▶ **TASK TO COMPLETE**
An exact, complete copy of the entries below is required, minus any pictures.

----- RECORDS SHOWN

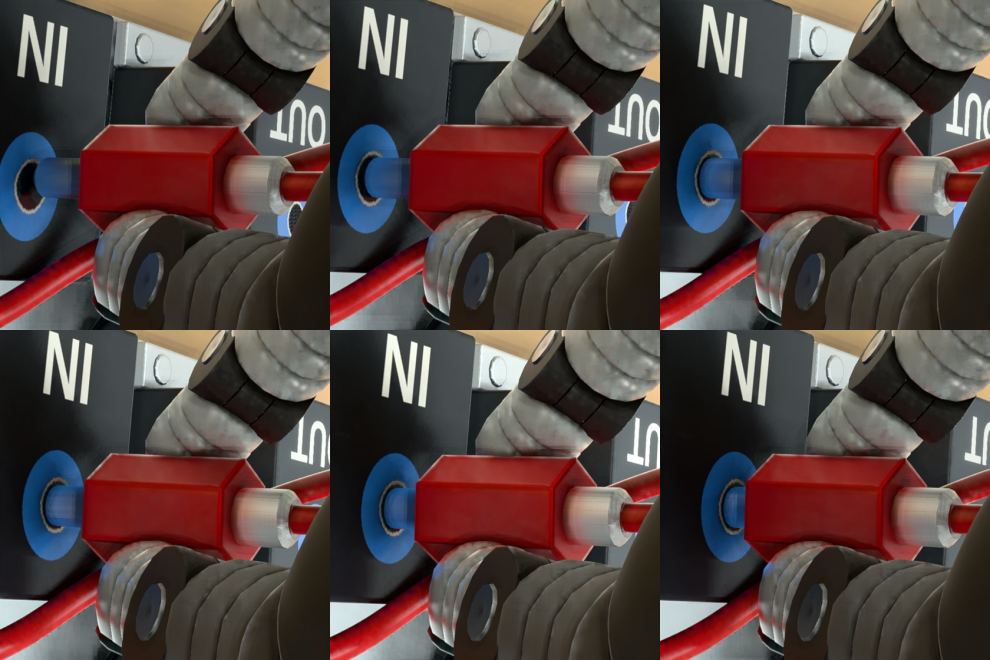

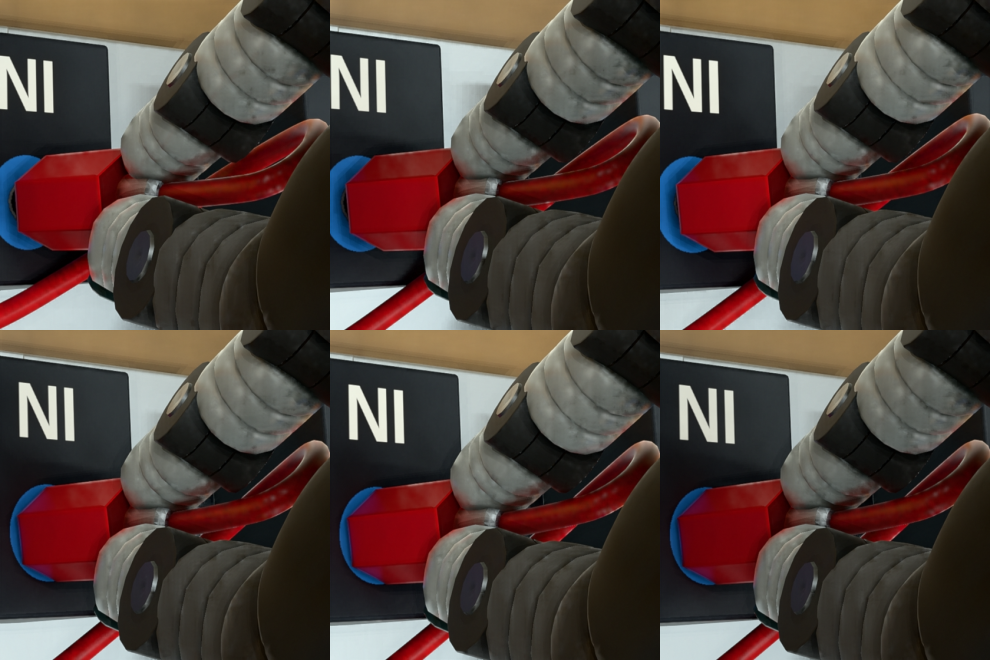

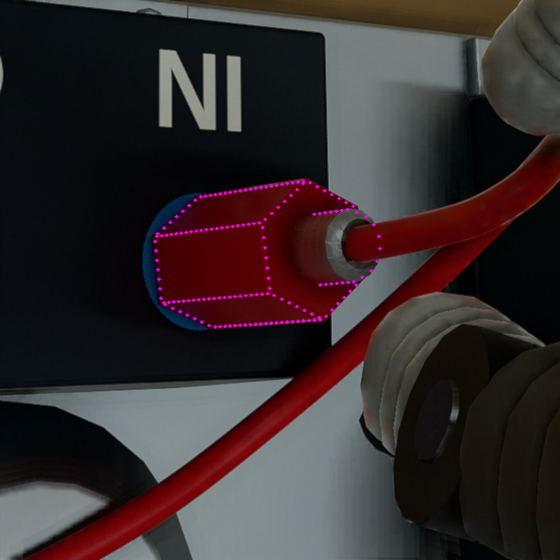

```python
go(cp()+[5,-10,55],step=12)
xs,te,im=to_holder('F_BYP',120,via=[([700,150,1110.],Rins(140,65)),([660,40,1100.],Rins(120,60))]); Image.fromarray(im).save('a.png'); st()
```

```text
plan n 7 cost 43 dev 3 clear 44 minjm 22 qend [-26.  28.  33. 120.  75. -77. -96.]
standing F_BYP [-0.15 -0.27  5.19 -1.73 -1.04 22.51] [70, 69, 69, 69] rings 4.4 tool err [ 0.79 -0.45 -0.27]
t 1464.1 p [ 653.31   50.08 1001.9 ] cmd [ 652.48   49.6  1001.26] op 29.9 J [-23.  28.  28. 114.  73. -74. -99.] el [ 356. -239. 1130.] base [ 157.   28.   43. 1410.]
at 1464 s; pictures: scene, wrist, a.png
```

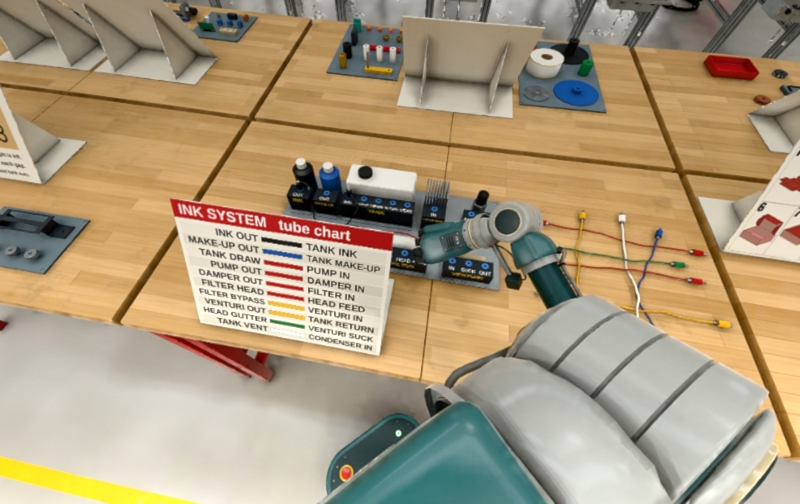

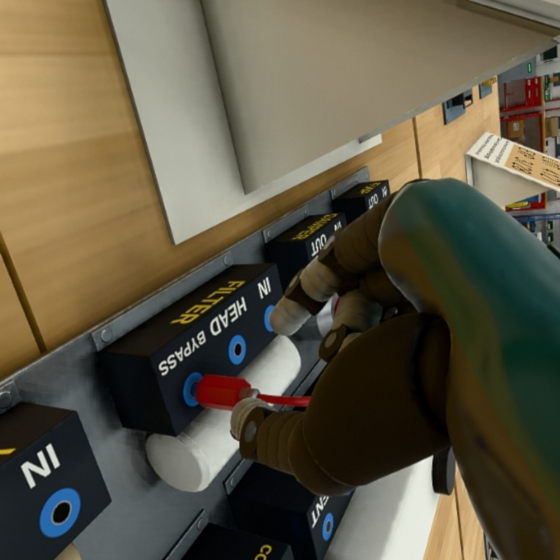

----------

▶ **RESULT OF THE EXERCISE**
```python
go(cp()+[5,-10,55],step=12)
xs,te,im=to_holder('F_BYP',120,via=[([700,150,1110.],Rins(140,65)),([660,40,1100.],Rins(120,60))]); Image.fromarray(im).save('a.png'); st()
```

```text
plan n 7 cost 43 dev 3 clear 44 minjm 22 qend [-26.  28.  33. 120.  75. -77. -96.]
standing F_BYP [-0.15 -0.27  5.19 -1.73 -1.04 22.51] [70, 69, 69, 69] rings 4.4 tool err [ 0.79 -0.45 -0.27]
t 1464.1 p [ 653.31   50.08 1001.9 ] cmd [ 652.48   49.6  1001.26] op 29.9 J [-23.  28.  28. 114.  73. -74. -99.] el [ 356. -239. 1130.] base [ 157.   28.   43. 1410.]
at 1464 s; pictures: scene, wrist, a.png
```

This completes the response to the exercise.